We’re already on track for COVID to be worse than the 1918 Spanish Flu pandemic- back then, they had 1/3 of the population infected and 675,000 deaths. We’re at something like 3% infected, and already have well upwards of 200,000 deaths. What happens when we multiply that by 11? THAT is why people are arguing that we should not loosen up more, or perhaps tighten up some pre-emptively. Otherwise we’re going to get locked down again as hard or harder than last time.

and I wish I lived in a society like that. I am really fucking frustrated, because I am asthmatic and lost a family member early on from COVID. So I am being super careful. I have not set foot in a grocery store or any other building than my own home since March (except for two medical appointments that couldn’t be handled via telemedicine, one of which was to get my flu shot because it seemed safer to go to my doctor’s office for a few minutes than to sit in a random pharmacy for Lord knows how long). Groceries are obtained via delivery, curbside pickup, or growing them in my backyard. I have only seen my own mother outdoors, masked, and from 6+ feet away. The riskiest things we have done since March are host a veggie giveaway at a local community garden, masked and outdoors, for 2 hours a week. Oh, and a couple of times we have had a friend or two in the backyard, again masked and 6’ feet away (luckily we have a couple of small tables, so once we even had a dinner with all parties 20+ feet away from each other). And I can count those occasions on one hand.

We both work remotely and have the good fortune to own a car, so we don’t need to rely on public transportation, although Tom Scud has to go to the office maybe once a month for a couple of hours to work with materials that don’t exist in electronic form. I started a new job a few weeks ago and have literally never been to the office. During quarantine, I decided to try to make a kitchen backsplash and haven’t been able to put a couple of the electrical outlets back together; at this point, it looks like we are simply going to limp along without them until there’s a vaccine, even though it’s somewhat of a safety issue, because I am fucking terrified of having anyone in our house. Thanksgiving has been cancelled.

If everyone in the country exercised a similar level of caution when possible (making allowances for people who need to use public transportation and people who do essential jobs that can’t be done remotely), and wore masks when around people not in their household, we’ be DONE by now. If people want to take small risks on occasion, like seeing a family member in a reasonably cautious way, it wouldn’t make a huge difference IF everyone exercised caution the rest of the time. But we are still on the upswing of the next wave of giant clusterfuck because people think their right to gather in large groups without masks, or drink indoors at a bar, trumps everyone else’s right to live a somewhat normal life.

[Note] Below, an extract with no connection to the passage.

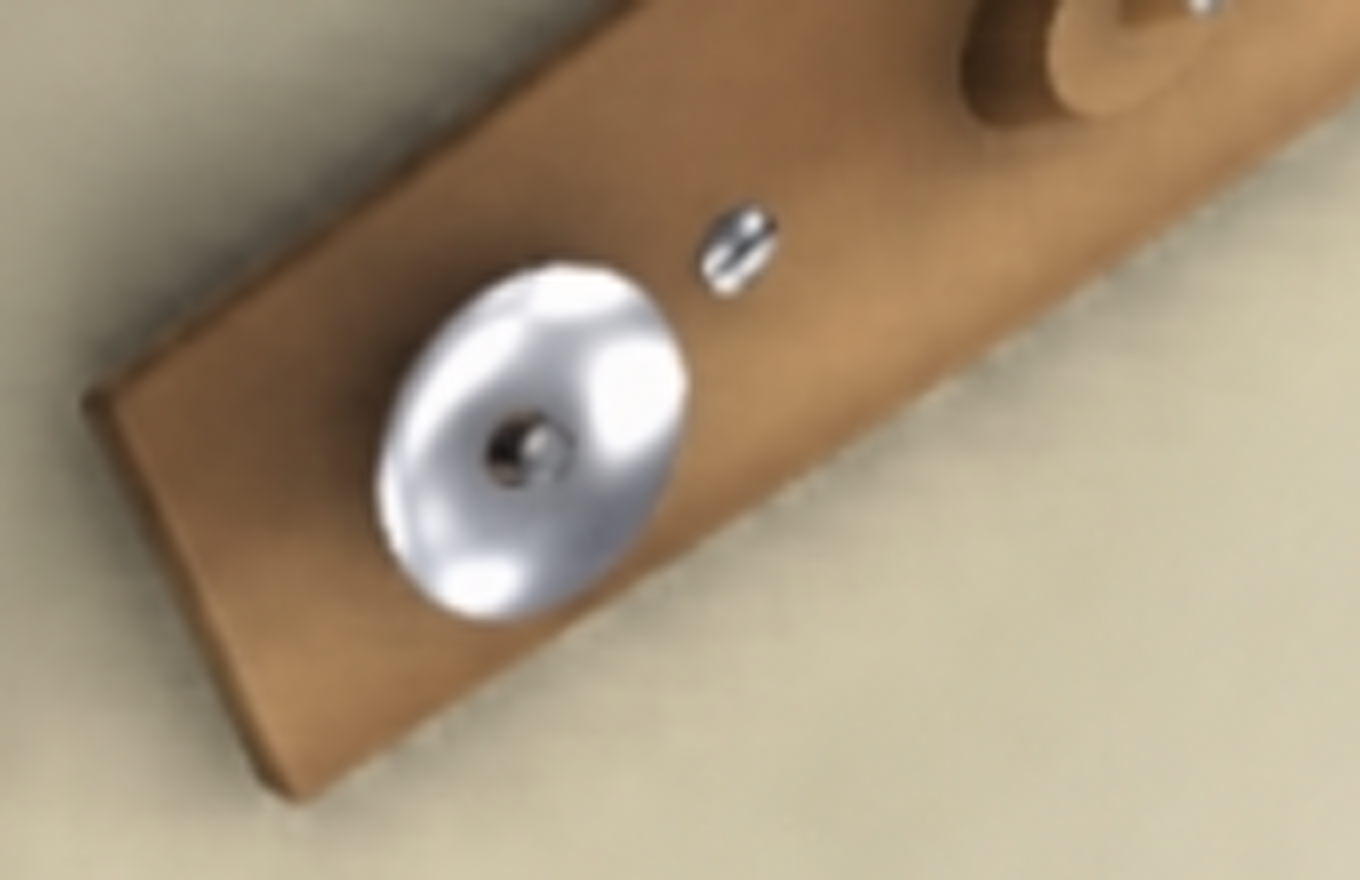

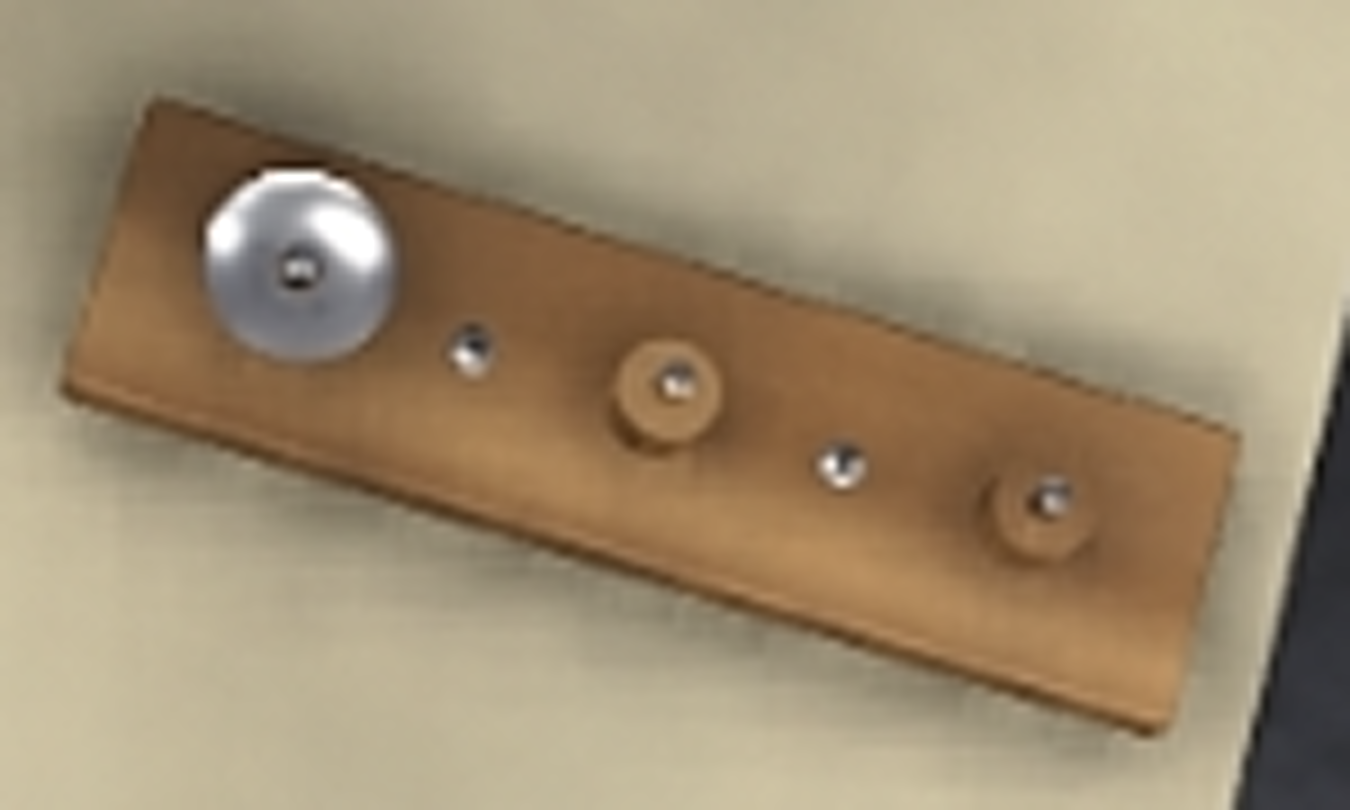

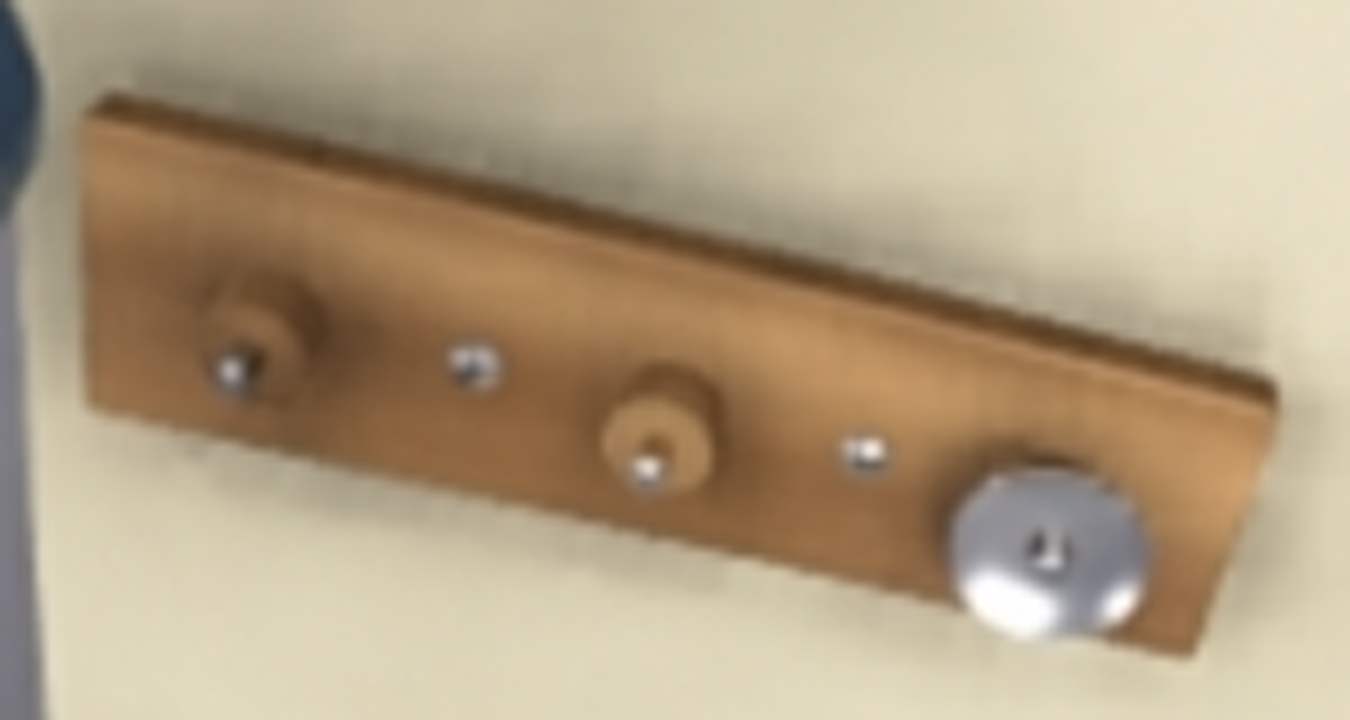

I am hoping I manage not to lose my mind completely over the winter. And that my 77-year-old mom, who lives alone, and my 80-year-old father, who lost his wife of 30+ years to COVID in April, gets enough companionship from my 31-year-old brother, who has uprooted his life with his own girlfriend to be with Dad since April, don’t lose their minds either. And in many ways, my family has it far better than most people - we are middle class, and are either retired or have jobs that allow remote work.

I want to live in a society full of responsible adults. Is that too much to ask? Apparently.

If you’re asking people to stop going to restaurants and bars then yes, you’re asking for too much.

I don’t think your view of society takes into consideration the need for people to socialize and how that need changes over time. People are rioting in Italy over curfews.

Well then that just tells me that they do like what it is happening, an explosion of new cases. /s

https://www.aa.com.tr/en/europe/italy-tops-19-000-new-cases-govt-under-pressure-/2016946

Do I somehow have less need to socialize than anyone else? Hell no, and my mental health is suffering. We would not be under our current levels of restriction if everyone exercised more self-control. And now, where I live, they are having the choice taken away from them again. Which is fine with me if it leads to less time under these levels of restriction overall.